Animal tests of a self-assembling peptide based hemostatic device under development have demonstrated rapid average time to hemostasis when applied to bleeding wounds in a variety of animal tissues. The technology can result in time to hemostasis of under 15 to 30 seconds. This is compared to much longer times, often from 80 seconds to significantly more than 300 seconds, when various control substances were applied.

The potential benefits could include better efficacy and outcomes, fewer risks, lower morbidity, less need for other resources, and faster throughput in the operating room. Perhaps most importantly, animal studies also support that such devices can work in the presence of antithrombotics, commonly known as blood thinners.

A recent clinical study to assess the safety and performance of one such hemostatic device in humans enrolled 46 patients, including 10 who were taking antiplatelet therapy. Each patient had bleeding wounds created as a result of the excision of two skin lesions under local anesthetic in the same setting. On a randomized basis, one lesion received treatment with the hemostatic device and the other received a control treatment consisting of standard therapy plus a sham. Each subject was followed-up for safety assessment both on Day 7 and again on Day 30, which marked the end of the patient’s participation in the clinical study.

The objectives of the study were to evaluate the safety and performance of the hemostatic device in patients scheduled to undergo excision of skin lesions on their trunk or upper limbs. The primary endpoint was safety throughout the surgical procedure and until the end of a 30-day follow-up period post procedure. Safety of the device was determined by monitoring for treatment-related adverse events. The primary objective was met, as the safety outcomes of both the device treatment group and the control group were similar. No serious adverse events were reported.

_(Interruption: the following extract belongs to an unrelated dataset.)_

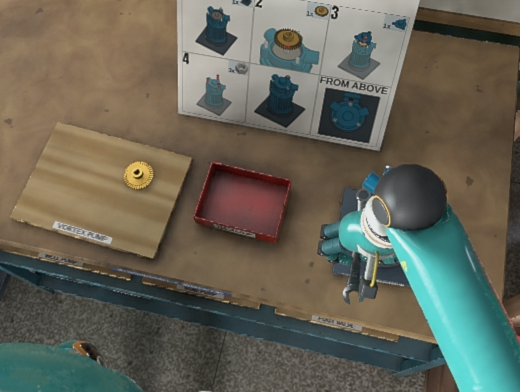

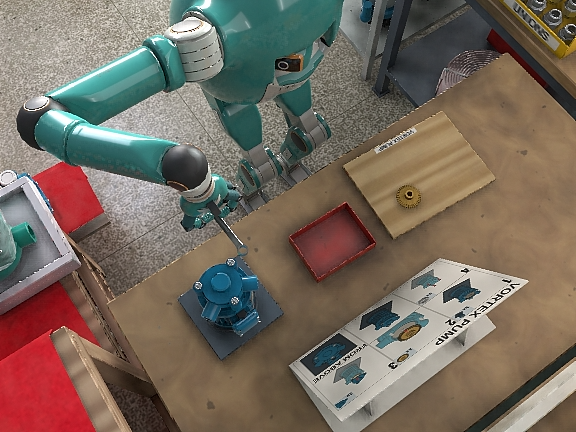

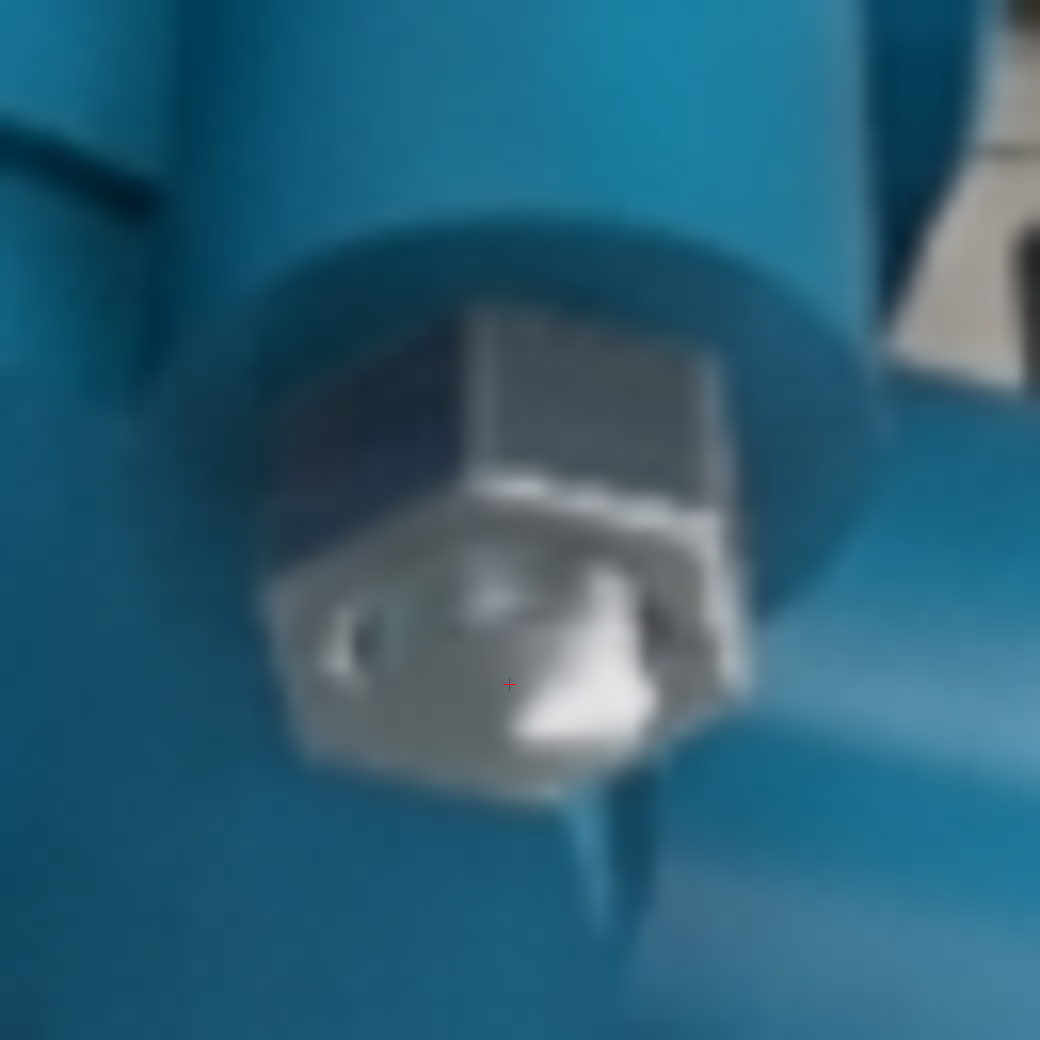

A secondary endpoint was performance as assessed by time to hemostasis. The median time to hemostasis of wounds in the treatment group was 41 percent faster than for those in the control group. These top-line data support that the hemostatic device was safe and performed as expected in the patients enrolled in the study throughout the completion of the patient assessments post-treatment.

Further analysis revealed that a subgroup of 10 patients who were taking a prescribed antiplatelet medication showed similar benefit from the hemostatic device as those not on antiplatelet medication. Specifically, the reduced median time to hemostasis of the treated wounds versus the control wounds was statistically significant for both the overall group of 46 patients and for the subgroup of 10 patients on antiplatelet therapy. Further, the median hemostasis for wounds treated with the device was less than 30 seconds for both the overall study group and for the subset of patients taking antiplatelet therapy.

Further such studies will improve our picture of the ability of a new generation of hemostatic devices to serve as an effective option for surgeons and their patients.

Terrence W. Norchi, M.D. is president & CEO of Framingham, Mass.-based Arch Therapeutics Inc. Arch’s flagship development stage product candidate, the AC5 Surgical Hemostatic Device, is being designed to achieve hemostasis in minimally invasive and open surgical procedures.